Those who heard Jim Geraghty’s presentation earlier this week to the John Locke Foundation’s Shaftesbury Society might remember his reference to an inspector general’s report linked to American operations in Afghanistan. Geraghty offers more details from that report in a new National Review Online column.

The report identified major problems in the Afghan government’s ability to pay for basic services, the Afghan military’s ability to operate and maintain U.S.-provided equipment, efforts to control opium production and the drug trade, and any ability to utilize the country’s natural resources.

Sopko and his staff operate separately from the Pentagon and have authority to review and audit any Afghan reconstruction activity performed by the U.S. government — the Department of Defense, the U.S. State Department, and the U.S. Agency for International Development and its contractors.
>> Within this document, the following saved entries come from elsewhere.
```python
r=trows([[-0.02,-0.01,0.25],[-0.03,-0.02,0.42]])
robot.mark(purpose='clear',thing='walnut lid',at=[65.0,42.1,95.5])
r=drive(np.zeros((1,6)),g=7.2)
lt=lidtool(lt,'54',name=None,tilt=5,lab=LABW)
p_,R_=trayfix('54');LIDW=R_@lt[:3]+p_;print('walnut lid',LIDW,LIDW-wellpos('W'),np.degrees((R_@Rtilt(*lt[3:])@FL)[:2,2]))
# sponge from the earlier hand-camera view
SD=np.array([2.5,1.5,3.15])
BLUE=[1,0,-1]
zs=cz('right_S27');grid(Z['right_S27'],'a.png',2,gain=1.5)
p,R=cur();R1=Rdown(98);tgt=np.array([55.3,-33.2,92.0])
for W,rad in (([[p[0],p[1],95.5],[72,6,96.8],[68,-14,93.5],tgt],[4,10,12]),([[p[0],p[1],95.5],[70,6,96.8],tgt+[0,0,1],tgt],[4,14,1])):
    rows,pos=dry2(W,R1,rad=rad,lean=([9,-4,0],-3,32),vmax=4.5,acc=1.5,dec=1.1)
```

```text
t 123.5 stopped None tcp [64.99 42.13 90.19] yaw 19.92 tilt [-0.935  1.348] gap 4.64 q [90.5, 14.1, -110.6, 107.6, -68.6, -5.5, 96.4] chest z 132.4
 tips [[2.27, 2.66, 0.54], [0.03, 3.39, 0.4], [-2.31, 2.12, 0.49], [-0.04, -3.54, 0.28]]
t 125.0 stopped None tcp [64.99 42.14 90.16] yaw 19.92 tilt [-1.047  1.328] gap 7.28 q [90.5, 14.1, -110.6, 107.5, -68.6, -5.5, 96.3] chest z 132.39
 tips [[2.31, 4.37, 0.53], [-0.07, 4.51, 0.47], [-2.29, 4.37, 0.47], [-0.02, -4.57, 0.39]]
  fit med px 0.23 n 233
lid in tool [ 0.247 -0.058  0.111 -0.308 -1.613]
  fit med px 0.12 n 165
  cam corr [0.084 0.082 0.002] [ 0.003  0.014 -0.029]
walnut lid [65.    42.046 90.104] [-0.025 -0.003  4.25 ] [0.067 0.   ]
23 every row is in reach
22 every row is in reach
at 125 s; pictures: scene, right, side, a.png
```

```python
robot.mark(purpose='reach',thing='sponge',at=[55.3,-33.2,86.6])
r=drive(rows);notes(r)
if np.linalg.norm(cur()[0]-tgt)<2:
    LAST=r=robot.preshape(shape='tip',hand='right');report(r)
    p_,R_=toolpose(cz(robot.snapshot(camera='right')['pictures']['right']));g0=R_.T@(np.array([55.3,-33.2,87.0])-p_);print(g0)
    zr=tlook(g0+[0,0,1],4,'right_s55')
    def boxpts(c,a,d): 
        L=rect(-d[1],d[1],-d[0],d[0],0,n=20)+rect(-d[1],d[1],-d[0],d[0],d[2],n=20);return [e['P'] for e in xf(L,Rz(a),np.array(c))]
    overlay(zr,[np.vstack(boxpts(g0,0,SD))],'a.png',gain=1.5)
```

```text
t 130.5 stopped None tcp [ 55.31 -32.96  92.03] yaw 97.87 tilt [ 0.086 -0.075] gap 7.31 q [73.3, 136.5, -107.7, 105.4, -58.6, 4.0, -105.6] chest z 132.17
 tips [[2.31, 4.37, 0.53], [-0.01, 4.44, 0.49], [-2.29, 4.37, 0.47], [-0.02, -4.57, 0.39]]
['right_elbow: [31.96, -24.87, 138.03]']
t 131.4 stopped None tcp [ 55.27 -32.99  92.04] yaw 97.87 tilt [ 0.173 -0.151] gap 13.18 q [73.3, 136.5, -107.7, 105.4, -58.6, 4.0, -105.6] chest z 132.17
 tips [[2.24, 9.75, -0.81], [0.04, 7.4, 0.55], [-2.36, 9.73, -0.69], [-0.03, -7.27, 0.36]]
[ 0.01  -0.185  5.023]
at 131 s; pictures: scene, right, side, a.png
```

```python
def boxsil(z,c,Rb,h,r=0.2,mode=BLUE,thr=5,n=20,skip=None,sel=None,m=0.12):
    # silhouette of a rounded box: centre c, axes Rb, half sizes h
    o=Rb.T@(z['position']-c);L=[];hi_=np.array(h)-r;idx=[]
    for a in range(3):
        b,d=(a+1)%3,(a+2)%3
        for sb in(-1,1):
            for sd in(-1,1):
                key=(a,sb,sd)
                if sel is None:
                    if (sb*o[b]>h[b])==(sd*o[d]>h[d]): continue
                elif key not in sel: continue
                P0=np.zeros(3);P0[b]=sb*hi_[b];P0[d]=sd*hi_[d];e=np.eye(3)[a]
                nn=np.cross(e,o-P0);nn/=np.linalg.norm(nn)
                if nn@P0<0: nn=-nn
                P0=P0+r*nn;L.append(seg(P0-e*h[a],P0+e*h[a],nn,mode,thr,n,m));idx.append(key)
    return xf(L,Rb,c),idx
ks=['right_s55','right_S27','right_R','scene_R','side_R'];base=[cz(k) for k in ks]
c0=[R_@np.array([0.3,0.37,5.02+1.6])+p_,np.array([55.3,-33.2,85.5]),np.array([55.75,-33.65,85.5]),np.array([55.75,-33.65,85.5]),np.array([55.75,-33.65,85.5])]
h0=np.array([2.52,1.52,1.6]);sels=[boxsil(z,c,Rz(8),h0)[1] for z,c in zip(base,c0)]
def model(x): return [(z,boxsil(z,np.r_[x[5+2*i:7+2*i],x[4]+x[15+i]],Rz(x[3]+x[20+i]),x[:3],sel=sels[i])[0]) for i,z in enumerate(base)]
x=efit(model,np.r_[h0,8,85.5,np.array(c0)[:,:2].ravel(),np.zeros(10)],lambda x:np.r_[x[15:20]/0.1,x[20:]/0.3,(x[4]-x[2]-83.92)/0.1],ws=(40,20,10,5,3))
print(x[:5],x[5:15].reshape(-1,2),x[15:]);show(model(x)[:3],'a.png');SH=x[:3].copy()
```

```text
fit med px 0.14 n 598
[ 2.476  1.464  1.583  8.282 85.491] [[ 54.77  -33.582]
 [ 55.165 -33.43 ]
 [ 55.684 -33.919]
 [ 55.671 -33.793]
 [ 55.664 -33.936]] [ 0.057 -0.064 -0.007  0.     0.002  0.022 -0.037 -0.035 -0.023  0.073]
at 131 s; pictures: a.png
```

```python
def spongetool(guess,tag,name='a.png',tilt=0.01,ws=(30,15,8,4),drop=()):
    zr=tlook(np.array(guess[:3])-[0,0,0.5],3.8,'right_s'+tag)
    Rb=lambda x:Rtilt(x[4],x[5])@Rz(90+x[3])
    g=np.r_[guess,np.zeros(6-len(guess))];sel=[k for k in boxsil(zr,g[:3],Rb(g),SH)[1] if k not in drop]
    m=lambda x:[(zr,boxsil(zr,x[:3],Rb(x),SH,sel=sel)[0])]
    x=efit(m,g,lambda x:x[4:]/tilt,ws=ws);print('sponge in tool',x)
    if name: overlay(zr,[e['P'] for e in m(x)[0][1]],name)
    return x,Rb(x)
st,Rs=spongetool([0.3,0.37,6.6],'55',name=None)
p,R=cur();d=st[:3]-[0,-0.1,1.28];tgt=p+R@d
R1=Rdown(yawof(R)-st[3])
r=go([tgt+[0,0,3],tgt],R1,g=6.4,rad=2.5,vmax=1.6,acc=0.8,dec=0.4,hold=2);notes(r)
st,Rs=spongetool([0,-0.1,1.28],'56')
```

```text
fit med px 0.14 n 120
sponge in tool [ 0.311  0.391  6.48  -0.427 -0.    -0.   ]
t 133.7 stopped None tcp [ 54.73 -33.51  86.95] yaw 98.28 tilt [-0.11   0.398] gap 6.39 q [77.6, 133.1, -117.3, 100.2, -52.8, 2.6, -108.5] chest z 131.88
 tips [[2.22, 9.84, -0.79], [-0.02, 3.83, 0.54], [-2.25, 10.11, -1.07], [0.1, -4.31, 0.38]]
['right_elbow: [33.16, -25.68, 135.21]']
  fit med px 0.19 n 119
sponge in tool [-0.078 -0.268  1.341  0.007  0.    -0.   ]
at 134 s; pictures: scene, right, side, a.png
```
The report begins with the eye-opening statistic that the U.S. has spent in Afghanistan a sum now comparable to the amount spent on the Marshall Plan to reconstruct 16 European countries after World War II. The $12.7 billion the U.S. spent on that project by 1951 would be about $116 billion in today’s dollars; Congress has appropriated more than $104 billion for the reconstruction of Afghanistan.

And it’s not over. “Despite the drawdown of U.S. and Coalition forces [from Afghanistan], our mission there is far from over,” Sopko declares in the report. “With almost $18 billion appropriated but not yet spent in the pipeline, and probably another $6 to $10 billion promised annually for years to come, Afghanistan reconstruction should still be relevant to every U.S. taxpayer and policy maker.”